Our country would be well-served by mandatory military service or domestic government service.
It would be a small price to pay for the privilege of citizenship.

You can feel bad about some things. Don't feel bad about feeling bad.

As I get older, history becomes more important.
I can apply more context to events by understanding past decisions. I think presidents and members of Congress could use strategic history lessons.

People who say 60 is the new 40 are not 60.

Local elections are very important.
The turnout for local elections is shamefully low. The government closest to the people has the lowest voter turnout. Go figure!

The New Yorker magazine cover from March 29, 1976 is correct.
Google New Yorker magazine cover "A view of the world from 9th Ave."

Getting up before dawn to shovel sidewalks before school was a good thing.
Builds character, maybe. Do I appreciate the quiet and beauty of a new snow before the sun is up? You bet.

Best pre-employment discussion. A 1969 interview set the tone for my own hiring decisions.
"We are a profit-making organization and we want you to work it like it was your own." July 1969, Triple S Bar, Eatontown, NJ. George, Pete and Nick Samarus, owners. Just back from Vietnam, Nick interviewed me standing by the cash register in the liquor section. He said, "Work for a couple weeks with all the brothers and we'll see how it goes." I passed the test and used that speech countless times in my own businesses.

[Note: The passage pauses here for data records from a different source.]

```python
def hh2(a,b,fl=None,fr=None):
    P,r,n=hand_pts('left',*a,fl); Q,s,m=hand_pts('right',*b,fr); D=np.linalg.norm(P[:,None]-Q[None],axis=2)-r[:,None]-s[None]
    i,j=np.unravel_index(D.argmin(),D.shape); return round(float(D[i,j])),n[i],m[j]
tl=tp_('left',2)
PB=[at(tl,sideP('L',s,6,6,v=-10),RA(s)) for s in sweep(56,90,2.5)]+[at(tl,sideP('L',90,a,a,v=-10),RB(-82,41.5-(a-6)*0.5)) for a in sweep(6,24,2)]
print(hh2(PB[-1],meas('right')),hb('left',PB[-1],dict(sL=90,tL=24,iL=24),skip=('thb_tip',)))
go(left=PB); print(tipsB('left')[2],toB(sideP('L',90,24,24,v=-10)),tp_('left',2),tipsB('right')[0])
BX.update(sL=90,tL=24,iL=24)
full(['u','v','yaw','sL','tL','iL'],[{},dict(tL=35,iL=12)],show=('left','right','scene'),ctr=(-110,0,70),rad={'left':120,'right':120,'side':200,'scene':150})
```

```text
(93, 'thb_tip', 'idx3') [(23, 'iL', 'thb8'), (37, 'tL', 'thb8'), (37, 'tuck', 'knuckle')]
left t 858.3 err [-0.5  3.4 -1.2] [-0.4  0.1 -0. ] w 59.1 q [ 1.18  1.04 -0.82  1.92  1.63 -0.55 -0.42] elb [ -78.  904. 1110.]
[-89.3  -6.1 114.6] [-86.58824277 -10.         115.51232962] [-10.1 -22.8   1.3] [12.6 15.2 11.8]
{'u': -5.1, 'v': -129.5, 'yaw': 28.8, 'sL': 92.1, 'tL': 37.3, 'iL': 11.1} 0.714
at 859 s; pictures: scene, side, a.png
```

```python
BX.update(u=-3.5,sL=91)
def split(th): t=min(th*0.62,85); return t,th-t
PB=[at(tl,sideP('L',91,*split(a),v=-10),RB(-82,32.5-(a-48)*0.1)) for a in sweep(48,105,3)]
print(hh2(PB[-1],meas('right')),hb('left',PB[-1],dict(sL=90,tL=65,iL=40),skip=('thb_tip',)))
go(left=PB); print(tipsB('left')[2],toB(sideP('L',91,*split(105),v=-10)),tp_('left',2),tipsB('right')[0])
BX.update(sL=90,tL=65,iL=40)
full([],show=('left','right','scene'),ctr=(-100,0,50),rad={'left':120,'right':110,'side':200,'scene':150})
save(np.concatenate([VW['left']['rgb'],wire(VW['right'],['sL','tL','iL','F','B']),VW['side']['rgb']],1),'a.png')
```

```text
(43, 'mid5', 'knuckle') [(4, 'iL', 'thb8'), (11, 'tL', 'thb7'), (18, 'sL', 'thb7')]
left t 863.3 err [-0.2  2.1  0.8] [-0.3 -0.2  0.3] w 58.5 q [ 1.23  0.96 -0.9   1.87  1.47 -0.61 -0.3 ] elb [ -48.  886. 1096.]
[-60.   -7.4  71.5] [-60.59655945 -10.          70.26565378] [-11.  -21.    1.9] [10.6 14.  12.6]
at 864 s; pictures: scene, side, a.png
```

Faculty from the past from WIU are important to who I am today.
Music appreciation course Fall 1964, sitting in the back row with fellow football teammates, the professor said, "I know you aren't music majors and are not into this now, but try to appreciate certain parts." I did and still do. Loren Logsdon, in English, made "Dandelion Wine" one of my favorite books. In geography, Professors Martin, Gabler, Griffin and Caspell made me understand that rocks, mountains, hills, valleys and neighborhoods are more than they appear. Since I had taken a meteorology class, I had a meteorology textbook sent to me in Vietnam to better understand the weather. Jerry Banninga, in speech and communications, made me remember to this day the common fallacies in reasoning.